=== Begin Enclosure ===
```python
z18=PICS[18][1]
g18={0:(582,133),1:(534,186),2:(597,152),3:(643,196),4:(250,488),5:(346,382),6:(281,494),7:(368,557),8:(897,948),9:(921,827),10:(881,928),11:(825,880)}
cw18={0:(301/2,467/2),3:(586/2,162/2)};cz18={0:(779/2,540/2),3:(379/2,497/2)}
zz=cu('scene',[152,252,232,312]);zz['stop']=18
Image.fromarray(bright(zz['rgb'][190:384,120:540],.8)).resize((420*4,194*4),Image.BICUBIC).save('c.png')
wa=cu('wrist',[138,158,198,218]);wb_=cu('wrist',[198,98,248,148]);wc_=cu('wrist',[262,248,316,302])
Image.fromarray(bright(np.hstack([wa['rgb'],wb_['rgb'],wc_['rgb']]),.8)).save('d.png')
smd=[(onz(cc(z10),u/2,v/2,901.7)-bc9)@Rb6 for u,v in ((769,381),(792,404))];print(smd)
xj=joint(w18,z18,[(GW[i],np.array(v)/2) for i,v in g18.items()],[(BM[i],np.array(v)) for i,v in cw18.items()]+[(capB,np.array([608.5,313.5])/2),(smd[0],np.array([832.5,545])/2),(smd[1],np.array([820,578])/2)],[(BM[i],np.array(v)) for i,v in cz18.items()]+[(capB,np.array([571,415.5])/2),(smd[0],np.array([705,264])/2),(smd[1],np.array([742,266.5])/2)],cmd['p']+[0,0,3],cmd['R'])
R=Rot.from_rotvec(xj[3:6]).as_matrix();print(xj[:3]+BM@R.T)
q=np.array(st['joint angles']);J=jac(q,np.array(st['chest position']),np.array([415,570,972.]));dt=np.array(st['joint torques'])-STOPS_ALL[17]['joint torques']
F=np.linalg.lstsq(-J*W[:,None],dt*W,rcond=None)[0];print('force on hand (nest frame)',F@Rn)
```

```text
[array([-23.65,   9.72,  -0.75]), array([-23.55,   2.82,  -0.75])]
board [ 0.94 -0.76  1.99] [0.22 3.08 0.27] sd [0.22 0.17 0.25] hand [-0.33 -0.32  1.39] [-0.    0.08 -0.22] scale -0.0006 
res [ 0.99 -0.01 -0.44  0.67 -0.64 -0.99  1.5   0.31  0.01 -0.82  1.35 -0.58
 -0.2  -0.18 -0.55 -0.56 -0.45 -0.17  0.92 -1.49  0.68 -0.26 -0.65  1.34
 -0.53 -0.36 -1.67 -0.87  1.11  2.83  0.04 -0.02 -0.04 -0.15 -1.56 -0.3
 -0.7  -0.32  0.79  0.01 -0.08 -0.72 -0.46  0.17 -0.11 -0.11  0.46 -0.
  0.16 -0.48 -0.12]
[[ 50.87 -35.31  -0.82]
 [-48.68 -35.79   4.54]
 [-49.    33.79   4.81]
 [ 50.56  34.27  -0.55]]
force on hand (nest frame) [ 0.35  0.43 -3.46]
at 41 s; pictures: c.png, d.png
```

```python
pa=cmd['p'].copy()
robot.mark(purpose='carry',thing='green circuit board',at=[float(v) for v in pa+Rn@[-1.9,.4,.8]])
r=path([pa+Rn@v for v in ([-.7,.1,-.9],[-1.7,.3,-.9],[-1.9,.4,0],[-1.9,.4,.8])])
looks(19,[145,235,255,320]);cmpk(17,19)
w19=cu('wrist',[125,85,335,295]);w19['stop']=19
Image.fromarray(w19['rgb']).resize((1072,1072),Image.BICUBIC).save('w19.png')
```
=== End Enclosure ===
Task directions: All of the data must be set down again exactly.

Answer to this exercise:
```python
z18=PICS[18][1]
g18={0:(582,133),1:(534,186),2:(597,152),3:(643,196),4:(250,488),5:(346,382),6:(281,494),7:(368,557),8:(897,948),9:(921,827),10:(881,928),11:(825,880)}
cw18={0:(301/2,467/2),3:(586/2,162/2)};cz18={0:(779/2,540/2),3:(379/2,497/2)}
zz=cu('scene',[152,252,232,312]);zz['stop']=18
Image.fromarray(bright(zz['rgb'][190:384,120:540],.8)).resize((420*4,194*4),Image.BICUBIC).save('c.png')
wa=cu('wrist',[138,158,198,218]);wb_=cu('wrist',[198,98,248,148]);wc_=cu('wrist',[262,248,316,302])
Image.fromarray(bright(np.hstack([wa['rgb'],wb_['rgb'],wc_['rgb']]),.8)).save('d.png')
smd=[(onz(cc(z10),u/2,v/2,901.7)-bc9)@Rb6 for u,v in ((769,381),(792,404))];print(smd)
xj=joint(w18,z18,[(GW[i],np.array(v)/2) for i,v in g18.items()],[(BM[i],np.array(v)) for i,v in cw18.items()]+[(capB,np.array([608.5,313.5])/2),(smd[0],np.array([832.5,545])/2),(smd[1],np.array([820,578])/2)],[(BM[i],np.array(v)) for i,v in cz18.items()]+[(capB,np.array([571,415.5])/2),(smd[0],np.array([705,264])/2),(smd[1],np.array([742,266.5])/2)],cmd['p']+[0,0,3],cmd['R'])
R=Rot.from_rotvec(xj[3:6]).as_matrix();print(xj[:3]+BM@R.T)
q=np.array(st['joint angles']);J=jac(q,np.array(st['chest position']),np.array([415,570,972.]));dt=np.array(st['joint torques'])-STOPS_ALL[17]['joint torques']
F=np.linalg.lstsq(-J*W[:,None],dt*W,rcond=None)[0];print('force on hand (nest frame)',F@Rn)
```

```text
[array([-23.65,   9.72,  -0.75]), array([-23.55,   2.82,  -0.75])]
board [ 0.94 -0.76  1.99] [0.22 3.08 0.27] sd [0.22 0.17 0.25] hand [-0.33 -0.32  1.39] [-0.    0.08 -0.22] scale -0.0006 
res [ 0.99 -0.01 -0.44  0.67 -0.64 -0.99  1.5   0.31  0.01 -0.82  1.35 -0.58
 -0.2  -0.18 -0.55 -0.56 -0.45 -0.17  0.92 -1.49  0.68 -0.26 -0.65  1.34
 -0.53 -0.36 -1.67 -0.87  1.11  2.83  0.04 -0.02 -0.04 -0.15 -1.56 -0.3
 -0.7  -0.32  0.79  0.01 -0.08 -0.72 -0.46  0.17 -0.11 -0.11  0.46 -0.
  0.16 -0.48 -0.12]
[[ 50.87 -35.31  -0.82]
 [-48.68 -35.79   4.54]
 [-49.    33.79   4.81]
 [ 50.56  34.27  -0.55]]
force on hand (nest frame) [ 0.35  0.43 -3.46]
at 41 s; pictures: c.png, d.png
```

```python
pa=cmd['p'].copy()
robot.mark(purpose='carry',thing='green circuit board',at=[float(v) for v in pa+Rn@[-1.9,.4,.8]])
r=path([pa+Rn@v for v in ([-.7,.1,-.9],[-1.7,.3,-.9],[-1.9,.4,0],[-1.9,.4,.8])])
looks(19,[145,235,255,320]);cmpk(17,19)
w19=cu('wrist',[125,85,335,295]);w19['stop']=19
Image.fromarray(w19['rgb']).resize((1072,1072),Image.BICUBIC).save('w19.png')
```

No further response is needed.